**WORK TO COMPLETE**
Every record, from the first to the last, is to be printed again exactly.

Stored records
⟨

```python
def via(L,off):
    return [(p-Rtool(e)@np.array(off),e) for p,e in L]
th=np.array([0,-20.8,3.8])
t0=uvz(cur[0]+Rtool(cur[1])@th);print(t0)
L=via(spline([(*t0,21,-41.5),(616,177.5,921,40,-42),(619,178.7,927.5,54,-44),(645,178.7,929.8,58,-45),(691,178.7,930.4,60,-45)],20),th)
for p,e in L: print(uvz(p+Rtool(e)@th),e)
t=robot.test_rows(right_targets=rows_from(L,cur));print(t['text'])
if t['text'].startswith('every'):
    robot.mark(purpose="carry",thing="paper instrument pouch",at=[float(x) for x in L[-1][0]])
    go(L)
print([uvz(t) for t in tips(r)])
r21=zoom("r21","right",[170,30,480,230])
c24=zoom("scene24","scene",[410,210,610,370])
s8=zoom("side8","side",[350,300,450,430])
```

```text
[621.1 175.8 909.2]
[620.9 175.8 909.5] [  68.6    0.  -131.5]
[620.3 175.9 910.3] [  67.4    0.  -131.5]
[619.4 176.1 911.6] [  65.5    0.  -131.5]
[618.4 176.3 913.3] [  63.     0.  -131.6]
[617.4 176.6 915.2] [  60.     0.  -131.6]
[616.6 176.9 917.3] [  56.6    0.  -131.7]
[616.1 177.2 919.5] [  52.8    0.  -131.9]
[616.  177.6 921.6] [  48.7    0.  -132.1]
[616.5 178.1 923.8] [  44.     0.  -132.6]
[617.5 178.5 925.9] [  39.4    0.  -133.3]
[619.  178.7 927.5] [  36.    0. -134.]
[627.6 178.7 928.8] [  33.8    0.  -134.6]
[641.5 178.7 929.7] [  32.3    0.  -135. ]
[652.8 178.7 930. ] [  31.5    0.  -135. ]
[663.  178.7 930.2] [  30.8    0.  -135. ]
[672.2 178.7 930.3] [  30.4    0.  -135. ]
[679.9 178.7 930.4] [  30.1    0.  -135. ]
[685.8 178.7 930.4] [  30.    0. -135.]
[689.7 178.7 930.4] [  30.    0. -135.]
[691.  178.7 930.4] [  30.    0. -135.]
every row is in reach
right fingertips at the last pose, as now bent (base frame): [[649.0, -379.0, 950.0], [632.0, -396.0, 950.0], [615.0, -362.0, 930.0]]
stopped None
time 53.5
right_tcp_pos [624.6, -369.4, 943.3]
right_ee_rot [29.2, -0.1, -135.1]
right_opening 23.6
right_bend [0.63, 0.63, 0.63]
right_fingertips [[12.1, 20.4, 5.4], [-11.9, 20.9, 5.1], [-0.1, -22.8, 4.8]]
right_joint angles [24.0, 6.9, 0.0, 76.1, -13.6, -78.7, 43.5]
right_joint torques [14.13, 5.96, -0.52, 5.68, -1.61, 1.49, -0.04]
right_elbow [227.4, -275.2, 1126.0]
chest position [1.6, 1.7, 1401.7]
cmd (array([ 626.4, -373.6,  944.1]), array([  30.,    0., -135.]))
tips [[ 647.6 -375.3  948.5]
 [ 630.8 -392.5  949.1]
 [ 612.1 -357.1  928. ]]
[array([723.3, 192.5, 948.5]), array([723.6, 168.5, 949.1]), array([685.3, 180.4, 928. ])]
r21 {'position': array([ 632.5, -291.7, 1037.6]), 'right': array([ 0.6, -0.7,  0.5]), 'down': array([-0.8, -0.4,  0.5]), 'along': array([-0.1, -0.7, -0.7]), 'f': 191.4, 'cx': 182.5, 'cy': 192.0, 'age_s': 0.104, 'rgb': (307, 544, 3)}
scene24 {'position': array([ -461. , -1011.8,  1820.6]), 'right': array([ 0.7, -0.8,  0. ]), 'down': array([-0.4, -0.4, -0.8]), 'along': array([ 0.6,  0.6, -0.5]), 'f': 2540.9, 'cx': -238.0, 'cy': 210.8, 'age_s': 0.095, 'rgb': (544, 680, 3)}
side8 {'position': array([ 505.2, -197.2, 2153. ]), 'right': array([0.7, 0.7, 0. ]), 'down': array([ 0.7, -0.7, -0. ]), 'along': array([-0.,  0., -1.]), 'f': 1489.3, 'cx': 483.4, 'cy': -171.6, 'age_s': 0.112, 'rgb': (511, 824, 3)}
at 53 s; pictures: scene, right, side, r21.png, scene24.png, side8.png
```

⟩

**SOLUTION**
```python
def via(L,off):
    return [(p-Rtool(e)@np.array(off),e) for p,e in L]
th=np.array([0,-20.8,3.8])
t0=uvz(cur[0]+Rtool(cur[1])@th);print(t0)
L=via(spline([(*t0,21,-41.5),(616,177.5,921,40,-42),(619,178.7,927.5,54,-44),(645,178.7,929.8,58,-45),(691,178.7,930.4,60,-45)],20),th)
for p,e in L: print(uvz(p+Rtool(e)@th),e)
t=robot.test_rows(right_targets=rows_from(L,cur));print(t['text'])
if t['text'].startswith('every'):
    robot.mark(purpose="carry",thing="paper instrument pouch",at=[float(x) for x in L[-1][0]])
    go(L)
print([uvz(t) for t in tips(r)])
r21=zoom("r21","right",[170,30,480,230])
c24=zoom("scene24","scene",[410,210,610,370])
s8=zoom("side8","side",[350,300,450,430])
```

```text
[621.1 175.8 909.2]
[620.9 175.8 909.5] [  68.6    0.  -131.5]
[620.3 175.9 910.3] [  67.4    0.  -131.5]
[619.4 176.1 911.6] [  65.5    0.  -131.5]
[618.4 176.3 913.3] [  63.     0.  -131.6]
[617.4 176.6 915.2] [  60.     0.  -131.6]
[616.6 176.9 917.3] [  56.6    0.  -131.7]
[616.1 177.2 919.5] [  52.8    0.  -131.9]
[616.  177.6 921.6] [  48.7    0.  -132.1]
[616.5 178.1 923.8] [  44.     0.  -132.6]
[617.5 178.5 925.9] [  39.4    0.  -133.3]
[619.  178.7 927.5] [  36.    0. -134.]
[627.6 178.7 928.8] [  33.8    0.  -134.6]
[641.5 178.7 929.7] [  32.3    0.  -135. ]
[652.8 178.7 930. ] [  31.5    0.  -135. ]
[663.  178.7 930.2] [  30.8    0.  -135. ]
[672.2 178.7 930.3] [  30.4    0.  -135. ]
[679.9 178.7 930.4] [  30.1    0.  -135. ]
[685.8 178.7 930.4] [  30.    0. -135.]
[689.7 178.7 930.4] [  30.    0. -135.]
[691.  178.7 930.4] [  30.    0. -135.]
every row is in reach
right fingertips at the last pose, as now bent (base frame): [[649.0, -379.0, 950.0], [632.0, -396.0, 950.0], [615.0, -362.0, 930.0]]
stopped None
time 53.5
right_tcp_pos [624.6, -369.4, 943.3]
right_ee_rot [29.2, -0.1, -135.1]
right_opening 23.6
right_bend [0.63, 0.63, 0.63]
right_fingertips [[12.1, 20.4, 5.4], [-11.9, 20.9, 5.1], [-0.1, -22.8, 4.8]]
right_joint angles [24.0, 6.9, 0.0, 76.1, -13.6, -78.7, 43.5]
right_joint torques [14.13, 5.96, -0.52, 5.68, -1.61, 1.49, -0.04]
right_elbow [227.4, -275.2, 1126.0]
chest position [1.6, 1.7, 1401.7]
cmd (array([ 626.4, -373.6,  944.1]), array([  30.,    0., -135.]))
tips [[ 647.6 -375.3  948.5]
 [ 630.8 -392.5  949.1]
 [ 612.1 -357.1  928. ]]
[array([723.3, 192.5, 948.5]), array([723.6, 168.5, 949.1]), array([685.3, 180.4, 928. ])]
r21 {'position': array([ 632.5, -291.7, 1037.6]), 'right': array([ 0.6, -0.7,  0.5]), 'down': array([-0.8, -0.4,  0.5]), 'along': array([-0.1, -0.7, -0.7]), 'f': 191.4, 'cx': 182.5, 'cy': 192.0, 'age_s': 0.104, 'rgb': (307, 544, 3)}
scene24 {'position': array([ -461. , -1011.8,  1820.6]), 'right': array([ 0.7, -0.8,  0. ]), 'down': array([-0.4, -0.4, -0.8]), 'along': array([ 0.6,  0.6, -0.5]), 'f': 2540.9, 'cx': -238.0, 'cy': 210.8, 'age_s': 0.095, 'rgb': (544, 680, 3)}
side8 {'position': array([ 505.2, -197.2, 2153. ]), 'right': array([0.7, 0.7, 0. ]), 'down': array([ 0.7, -0.7, -0. ]), 'along': array([-0.,  0., -1.]), 'f': 1489.3, 'cx': 483.4, 'cy': -171.6, 'age_s': 0.112, 'rgb': (511, 824, 3)}
at 53 s; pictures: scene, right, side, r21.png, scene24.png, side8.png
```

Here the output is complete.